Nie była to najlepsza środa dla naszych piłkarzy w Ligue 1. Szczególnie szansę pokazania się po miał Milik, ale po prostu zawiódł.
Sytuacja Milika była o tyle zawiła, że nawet L’Equipe dziś informował, jakoby Milik miał rozmawiać z Sampaolim o swojej pozycji w drużynie i nie była to rozmowa za wesoła. Sampaoli miał powiedzieć, że Milik nie do końca zna taktykę drużyny i generalnie to, co oferuje, nie jest tym, czego Sampaoli szuka.
Z drugiej strony, Milik dopiero co strzelił hat-tricka w Pucharze Francji. I dziś wrócił do pierwszego składu na mecz ligowy, a przecież trzy ostatnie albo zaczynał na ławce, albo w ogóle się z niej nie podnosił. Marsylia zremisowała 1:1 po karnym Payeta w doliczonym czasie gry, Milik nie pomógł, został pierwszy zmieniony – zszedł w 68 minucie.
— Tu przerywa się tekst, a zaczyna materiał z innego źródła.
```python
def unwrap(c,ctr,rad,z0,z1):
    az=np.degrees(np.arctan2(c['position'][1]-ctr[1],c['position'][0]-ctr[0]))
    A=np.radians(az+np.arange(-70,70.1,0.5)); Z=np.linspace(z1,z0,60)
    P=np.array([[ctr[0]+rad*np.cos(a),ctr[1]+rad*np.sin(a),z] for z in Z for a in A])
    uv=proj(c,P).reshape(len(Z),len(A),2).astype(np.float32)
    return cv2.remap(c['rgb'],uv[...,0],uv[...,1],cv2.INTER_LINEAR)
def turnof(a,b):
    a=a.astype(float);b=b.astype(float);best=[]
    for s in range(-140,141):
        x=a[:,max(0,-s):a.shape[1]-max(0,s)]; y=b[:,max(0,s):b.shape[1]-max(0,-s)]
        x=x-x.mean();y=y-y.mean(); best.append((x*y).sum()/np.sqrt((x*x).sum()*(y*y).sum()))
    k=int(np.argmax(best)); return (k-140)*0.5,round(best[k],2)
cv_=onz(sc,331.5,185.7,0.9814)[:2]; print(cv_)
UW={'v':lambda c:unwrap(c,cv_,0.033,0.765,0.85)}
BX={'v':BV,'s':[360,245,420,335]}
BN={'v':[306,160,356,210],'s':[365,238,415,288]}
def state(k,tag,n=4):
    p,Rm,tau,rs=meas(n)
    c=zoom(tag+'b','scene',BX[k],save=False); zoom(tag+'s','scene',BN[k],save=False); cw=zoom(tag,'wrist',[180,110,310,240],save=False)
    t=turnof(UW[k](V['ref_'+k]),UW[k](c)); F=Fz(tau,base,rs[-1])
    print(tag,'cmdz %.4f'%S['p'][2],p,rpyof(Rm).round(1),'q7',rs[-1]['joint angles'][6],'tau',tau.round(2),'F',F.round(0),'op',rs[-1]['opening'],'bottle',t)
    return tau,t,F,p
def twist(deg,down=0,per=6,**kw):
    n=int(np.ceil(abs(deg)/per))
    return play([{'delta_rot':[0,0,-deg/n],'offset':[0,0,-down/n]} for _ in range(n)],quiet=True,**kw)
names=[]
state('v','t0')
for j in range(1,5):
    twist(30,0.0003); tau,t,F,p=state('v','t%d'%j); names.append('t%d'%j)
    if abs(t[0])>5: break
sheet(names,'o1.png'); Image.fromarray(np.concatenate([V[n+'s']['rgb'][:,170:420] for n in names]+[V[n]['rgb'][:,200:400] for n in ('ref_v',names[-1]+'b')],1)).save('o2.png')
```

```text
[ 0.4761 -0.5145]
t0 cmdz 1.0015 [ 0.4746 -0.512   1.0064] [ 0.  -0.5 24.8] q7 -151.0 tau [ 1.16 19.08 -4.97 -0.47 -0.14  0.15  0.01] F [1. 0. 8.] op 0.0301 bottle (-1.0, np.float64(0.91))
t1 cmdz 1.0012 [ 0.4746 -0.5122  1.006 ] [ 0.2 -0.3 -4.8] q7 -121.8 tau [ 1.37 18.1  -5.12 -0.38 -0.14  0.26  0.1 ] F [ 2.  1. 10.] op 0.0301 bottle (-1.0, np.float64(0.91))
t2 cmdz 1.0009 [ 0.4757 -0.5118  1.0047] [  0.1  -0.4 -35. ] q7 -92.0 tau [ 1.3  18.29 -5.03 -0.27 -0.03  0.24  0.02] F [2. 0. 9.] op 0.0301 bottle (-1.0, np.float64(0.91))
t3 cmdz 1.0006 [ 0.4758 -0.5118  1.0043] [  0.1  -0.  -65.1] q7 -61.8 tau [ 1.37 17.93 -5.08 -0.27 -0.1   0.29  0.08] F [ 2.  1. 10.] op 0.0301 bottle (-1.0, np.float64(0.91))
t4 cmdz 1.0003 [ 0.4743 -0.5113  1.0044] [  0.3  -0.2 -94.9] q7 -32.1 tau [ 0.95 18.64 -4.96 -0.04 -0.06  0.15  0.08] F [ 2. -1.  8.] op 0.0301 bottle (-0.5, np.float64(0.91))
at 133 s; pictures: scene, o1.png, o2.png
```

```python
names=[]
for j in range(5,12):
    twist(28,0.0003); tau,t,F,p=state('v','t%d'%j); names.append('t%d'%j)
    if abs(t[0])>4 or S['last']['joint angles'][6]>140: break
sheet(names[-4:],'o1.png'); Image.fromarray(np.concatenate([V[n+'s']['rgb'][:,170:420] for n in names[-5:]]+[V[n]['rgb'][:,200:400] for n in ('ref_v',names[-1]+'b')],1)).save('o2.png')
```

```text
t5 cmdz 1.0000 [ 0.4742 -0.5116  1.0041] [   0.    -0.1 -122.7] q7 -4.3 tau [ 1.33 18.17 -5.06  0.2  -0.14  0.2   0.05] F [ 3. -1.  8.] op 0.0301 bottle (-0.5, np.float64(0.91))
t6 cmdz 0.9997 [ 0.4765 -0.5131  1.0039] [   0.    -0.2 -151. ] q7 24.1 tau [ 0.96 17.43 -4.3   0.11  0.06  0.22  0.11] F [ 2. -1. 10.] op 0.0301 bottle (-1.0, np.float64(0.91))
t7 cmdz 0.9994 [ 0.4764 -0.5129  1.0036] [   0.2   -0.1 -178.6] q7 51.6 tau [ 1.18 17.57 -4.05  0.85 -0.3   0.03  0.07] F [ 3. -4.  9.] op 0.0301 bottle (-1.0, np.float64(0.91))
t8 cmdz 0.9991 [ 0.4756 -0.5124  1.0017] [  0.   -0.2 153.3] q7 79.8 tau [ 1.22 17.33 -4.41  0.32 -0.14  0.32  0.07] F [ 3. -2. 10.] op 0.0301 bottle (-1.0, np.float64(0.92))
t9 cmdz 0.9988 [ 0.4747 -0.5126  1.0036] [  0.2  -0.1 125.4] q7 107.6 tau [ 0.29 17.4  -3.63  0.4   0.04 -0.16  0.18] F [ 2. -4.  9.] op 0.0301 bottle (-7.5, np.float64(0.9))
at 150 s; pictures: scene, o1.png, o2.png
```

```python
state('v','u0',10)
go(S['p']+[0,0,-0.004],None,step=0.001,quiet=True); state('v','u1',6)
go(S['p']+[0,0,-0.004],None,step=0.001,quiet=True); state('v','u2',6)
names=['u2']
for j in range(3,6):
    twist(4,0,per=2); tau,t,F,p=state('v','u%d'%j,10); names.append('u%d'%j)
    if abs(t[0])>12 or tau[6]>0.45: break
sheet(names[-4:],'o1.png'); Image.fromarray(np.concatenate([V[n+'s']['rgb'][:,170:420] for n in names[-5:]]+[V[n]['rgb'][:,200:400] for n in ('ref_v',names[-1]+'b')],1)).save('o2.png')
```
Odnotujmy, że 90 minut w barwach Lens rozegrał Przemek Frankowski. Tym razem Lens prowadził do przerwy 1:0 z Niceą, ale przegrało 1:2. Majecki przesiedział na ławce Monaco – klub z księstwa wygrał 2:1 z Rennes, Bułka także przesiedział mecz na ławie.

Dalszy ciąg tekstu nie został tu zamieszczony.